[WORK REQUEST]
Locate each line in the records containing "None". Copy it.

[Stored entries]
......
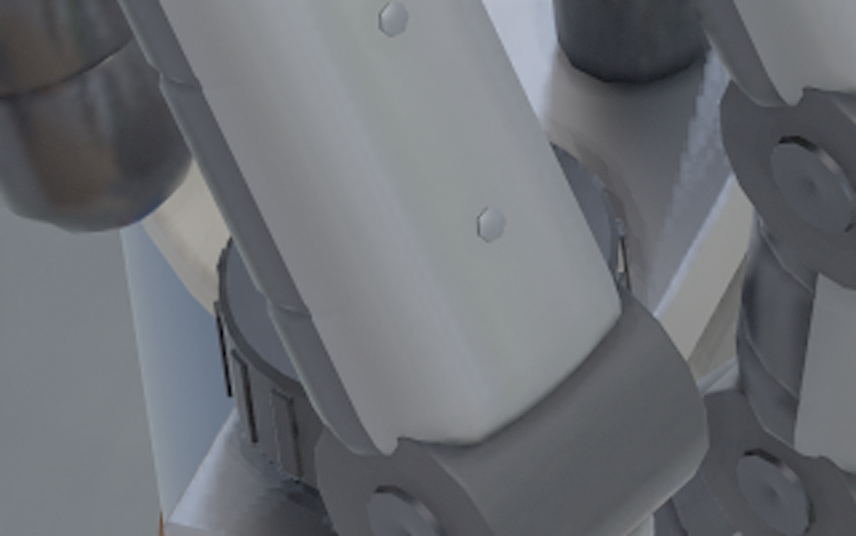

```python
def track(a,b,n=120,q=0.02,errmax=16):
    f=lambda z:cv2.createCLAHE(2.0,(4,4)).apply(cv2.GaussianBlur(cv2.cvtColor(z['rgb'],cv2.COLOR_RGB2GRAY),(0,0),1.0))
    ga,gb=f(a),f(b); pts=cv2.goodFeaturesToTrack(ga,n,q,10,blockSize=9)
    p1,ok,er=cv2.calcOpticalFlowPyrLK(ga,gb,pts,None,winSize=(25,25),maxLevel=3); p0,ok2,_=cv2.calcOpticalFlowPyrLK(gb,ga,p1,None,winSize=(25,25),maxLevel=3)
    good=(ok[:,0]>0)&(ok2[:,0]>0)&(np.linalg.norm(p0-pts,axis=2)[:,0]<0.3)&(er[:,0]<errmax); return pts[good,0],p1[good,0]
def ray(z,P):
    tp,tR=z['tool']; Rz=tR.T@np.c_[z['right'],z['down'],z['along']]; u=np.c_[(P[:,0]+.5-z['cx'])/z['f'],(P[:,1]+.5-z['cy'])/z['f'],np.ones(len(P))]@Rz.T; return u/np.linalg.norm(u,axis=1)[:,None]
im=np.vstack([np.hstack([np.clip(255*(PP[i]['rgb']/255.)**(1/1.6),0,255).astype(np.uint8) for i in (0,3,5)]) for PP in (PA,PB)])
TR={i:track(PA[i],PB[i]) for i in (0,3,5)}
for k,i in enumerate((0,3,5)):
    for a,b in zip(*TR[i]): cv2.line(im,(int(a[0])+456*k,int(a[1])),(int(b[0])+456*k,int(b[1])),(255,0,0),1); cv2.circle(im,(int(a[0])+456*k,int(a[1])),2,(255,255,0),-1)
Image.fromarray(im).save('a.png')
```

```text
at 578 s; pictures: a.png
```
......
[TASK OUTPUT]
    p1,ok,er=cv2.calcOpticalFlowPyrLK(ga,gb,pts,None,winSize=(25,25),maxLevel=3); p0,ok2,_=cv2.calcOpticalFlowPyrLK(gb,ga,p1,None,winSize=(25,25),maxLevel=3)
    tp,tR=z['tool']; Rz=tR.T@np.c_[z['right'],z['down'],z['along']]; u=np.c_[(P[:,0]+.5-z['cx'])/z['f'],(P[:,1]+.5-z['cy'])/z['f'],np.ones(len(P))]@Rz.T; return u/np.linalg.norm(u,axis=1)[:,None]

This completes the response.